Fernando Santos –
Jornal de Notícias, opinião
Excitação. Muita
excitação. E sem necessidade de recorrer ao famoso comprimido azul. Rádios,
televisões, jornais (online) atrelaram durante todo o dia de ontem os
portugueses a todo um "must": o regresso (comunicacional) de José
Sócrates após dois anos de silêncio e, supõe-se, concentração nos estudos em Paris.

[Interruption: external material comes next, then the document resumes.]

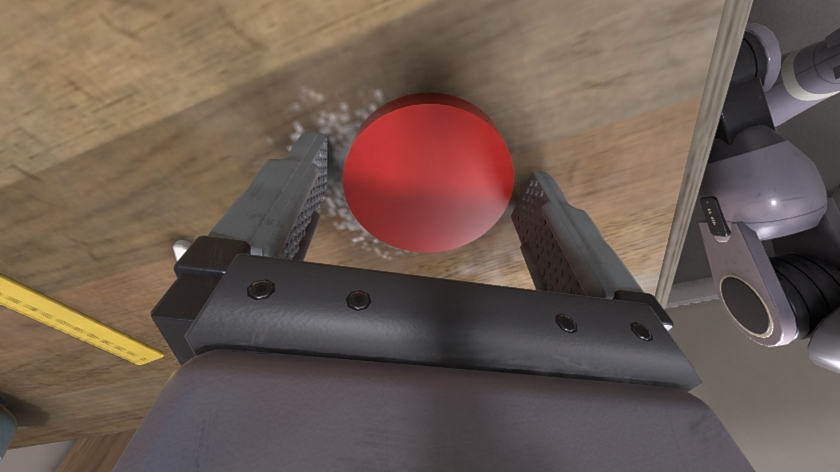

As edições impressas são para ler hoje....
Santificado ou
diabolizado, consoante os gostos e as meninges, José Sócrates gozou de
liberdade de expressão em entrevista à televisão pública e deixou o rasto
previsível: os mais variados analistas, politólogos e aparentados esmiúçam
agora o que o senhor disse, quis dizer ou devia ter dito. Emocionante!
José Sócrates,
afinal, não foge à regra sistemática de se tentarem aclarar pensamentos.
Sempre e quando
alguém dotado do poder de influenciar as nossas vidas usa da palavra,
recorre-se ao esforço de tradução. E de interpretação. Especulativa, em certas
circunstâncias; simplificadora, noutras.
Decifrar frases -
ou enviesá-las - faz parte, de resto, de um exercício apreciado, sobretudo
quando em causa estão afirmações produzidas por primeiros-ministros,
presidentes da República ou ex. Pior só mesmo o caso dos condenados em
tribunal, especialistas em queimar prazos rumo à prescrição de crimes pela via
da aclaração do que já está aclarado - e sem vergonha de poderem ser
classificados de analfabetos.
José Sócrates
retomou momentos de fama. Felicidade a dele.
Ele há
coincidências....
Ainda Sócrates não
tinha dito ui ou ai e não é que Cavaco Silva lançou o alerta segundo o qual
"a retórica inflamada e sem conteúdo, as intrigas e as jogadas
político-partidárias não acrescentam um cêntimo à produção nacional e não criam
um único emprego"?
O presidente da
República referia-se a quem? A Sócrates, por antecipação?, recordando-se
certamente de não ter sido informado das negociatas que conduziriam à salvação
através do famoso PEC4? Aos "jongleurs" de todo o sistema partidário?
Ao PS e à moção de censura cantada? A Passos Coelho e às orelhas moucas sobre
os métodos usados por um Governo a confirmar todas as semanas a existência de
uma espiral recessiva?
Os profissionais
tudólogos da análise terão o cuidado de nos ajudar a perceber as várias
mensagens das últimas horas. Cavaco Silva, no caso de haver necessidade de uma
aclaração à falta de quem enfie o barrete, bem pode dar-nos explicações via
facebook. Já Sócrates, o célebre animal feroz, terá novos e mais confinados
tempos de antena como comentador do canal público de televisão para animar as
hostes dos indefetíveis e tentar convencer os críticos da sua governação.
Por mais
bem-intencionadas que sejam, as narrativas de Cavaco Silva e José Sócrates
afunilam numa questão incontornável: substantivamente só produzem ruído. Foram
- e são - um passa-culpas, retratado no prefácio de há um ano do "Roteiro
VI" do presidente da República, e, ontem, na atribuição de
responsabilidades ao inquilino de Belém na crise atual pelo
ex-primeiro-ministro.
Mais do que dispor
de quem puxe dos galões da razão, o país precisa de quem resolva os problemas.
Trocando a retórica pela ação pragmática.